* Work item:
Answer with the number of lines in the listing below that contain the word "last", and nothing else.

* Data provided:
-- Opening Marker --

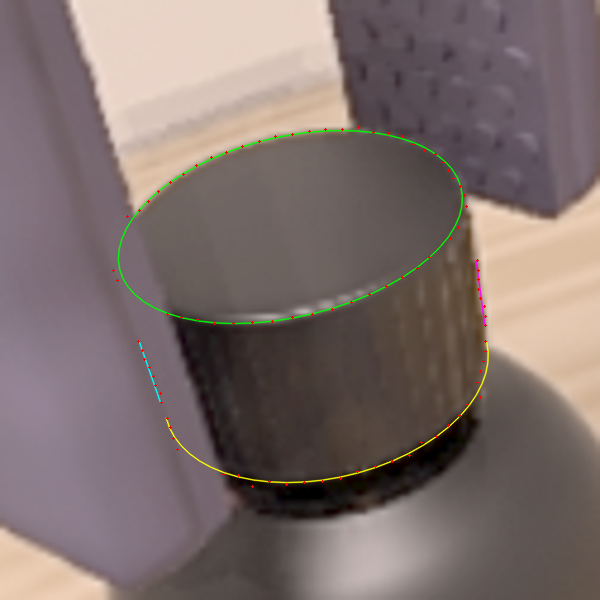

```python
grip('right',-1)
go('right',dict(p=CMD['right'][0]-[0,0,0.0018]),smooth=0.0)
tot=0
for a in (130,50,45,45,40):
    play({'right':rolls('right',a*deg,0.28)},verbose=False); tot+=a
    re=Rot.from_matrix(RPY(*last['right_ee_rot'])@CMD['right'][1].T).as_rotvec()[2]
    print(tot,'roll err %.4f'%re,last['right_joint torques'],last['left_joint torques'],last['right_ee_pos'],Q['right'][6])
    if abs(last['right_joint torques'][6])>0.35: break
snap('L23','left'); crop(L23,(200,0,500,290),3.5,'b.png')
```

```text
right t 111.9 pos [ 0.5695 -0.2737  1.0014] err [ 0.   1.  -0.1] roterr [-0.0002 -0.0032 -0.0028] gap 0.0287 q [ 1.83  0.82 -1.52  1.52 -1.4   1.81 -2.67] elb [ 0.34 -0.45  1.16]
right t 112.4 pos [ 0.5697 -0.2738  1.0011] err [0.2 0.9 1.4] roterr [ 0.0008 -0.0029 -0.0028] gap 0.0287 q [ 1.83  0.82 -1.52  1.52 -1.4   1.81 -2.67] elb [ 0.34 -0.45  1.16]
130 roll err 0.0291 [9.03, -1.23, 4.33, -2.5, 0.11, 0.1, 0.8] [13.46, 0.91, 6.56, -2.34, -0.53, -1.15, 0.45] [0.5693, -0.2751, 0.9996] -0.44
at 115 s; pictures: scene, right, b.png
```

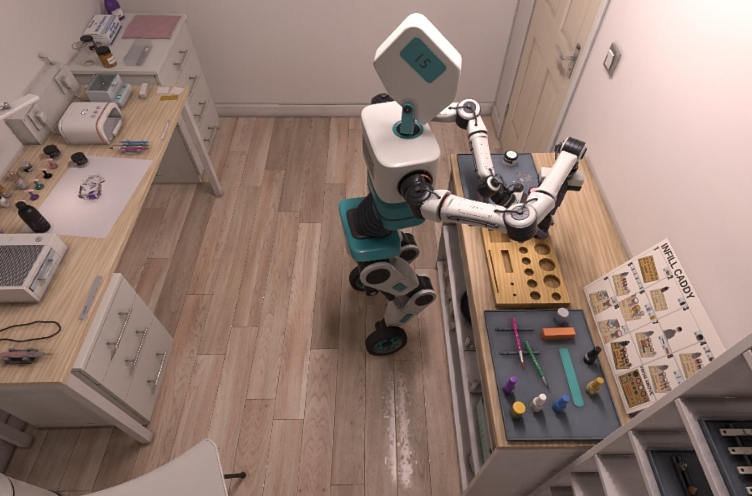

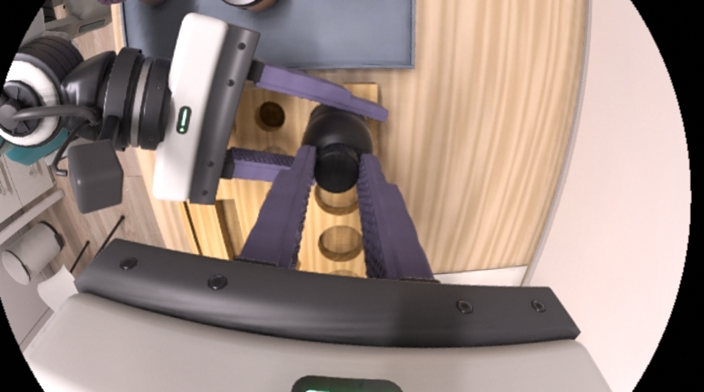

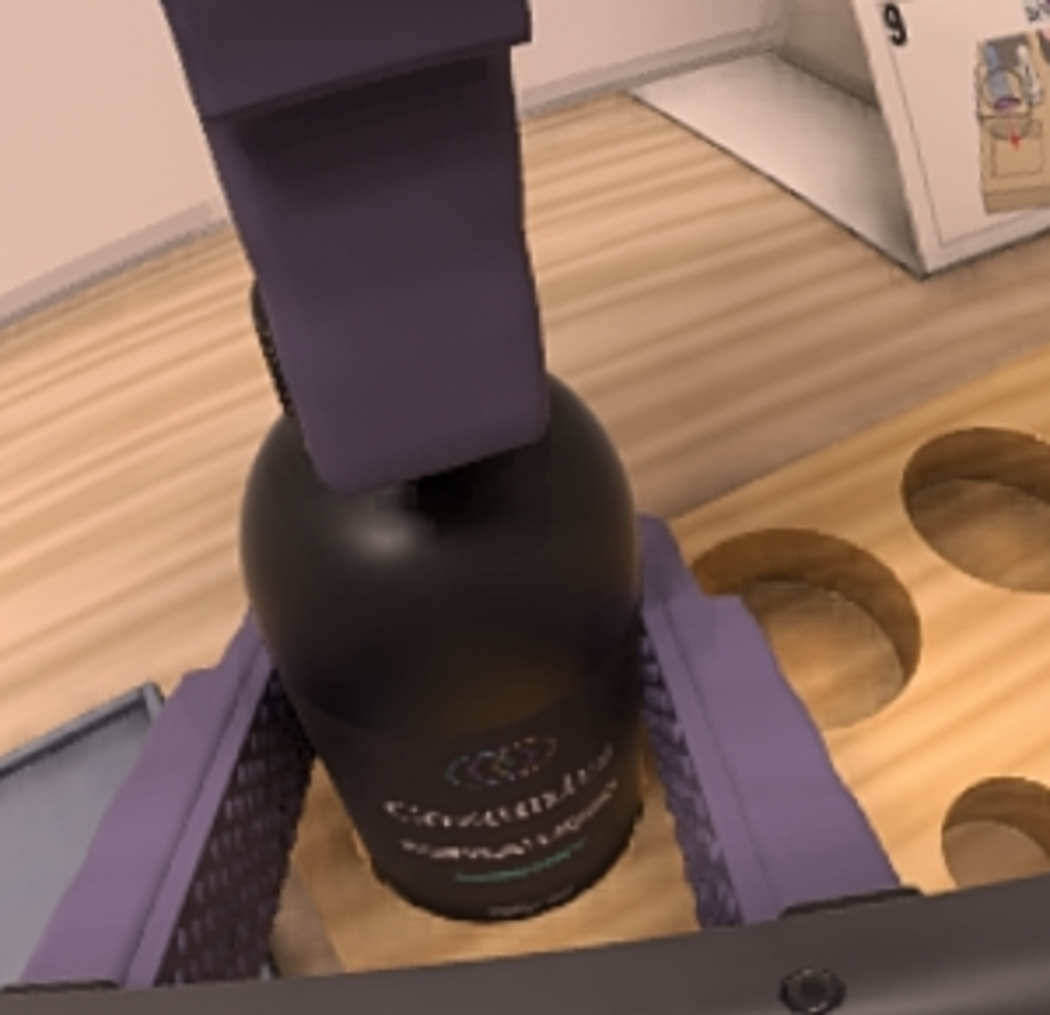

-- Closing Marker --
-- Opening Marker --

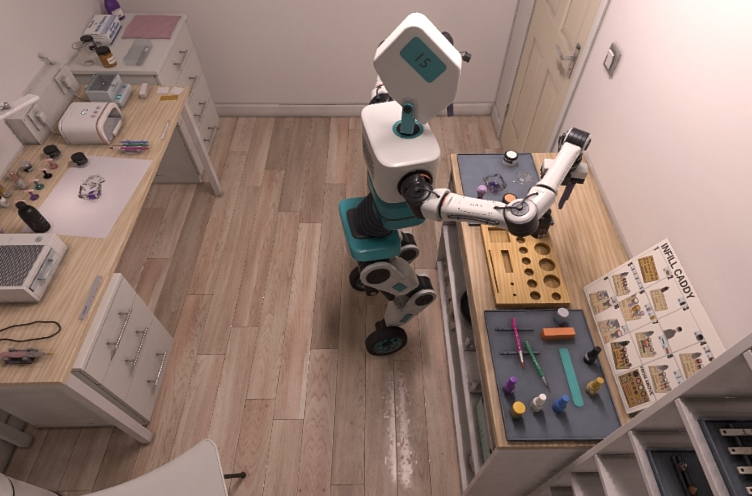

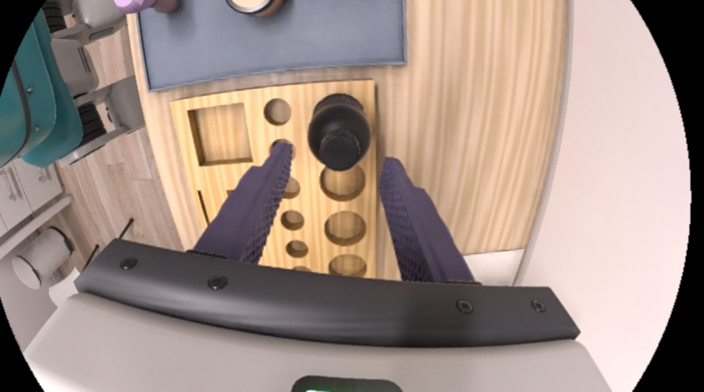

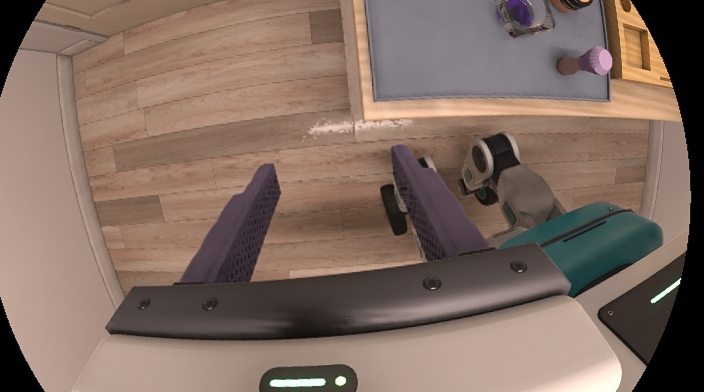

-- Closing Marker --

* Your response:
3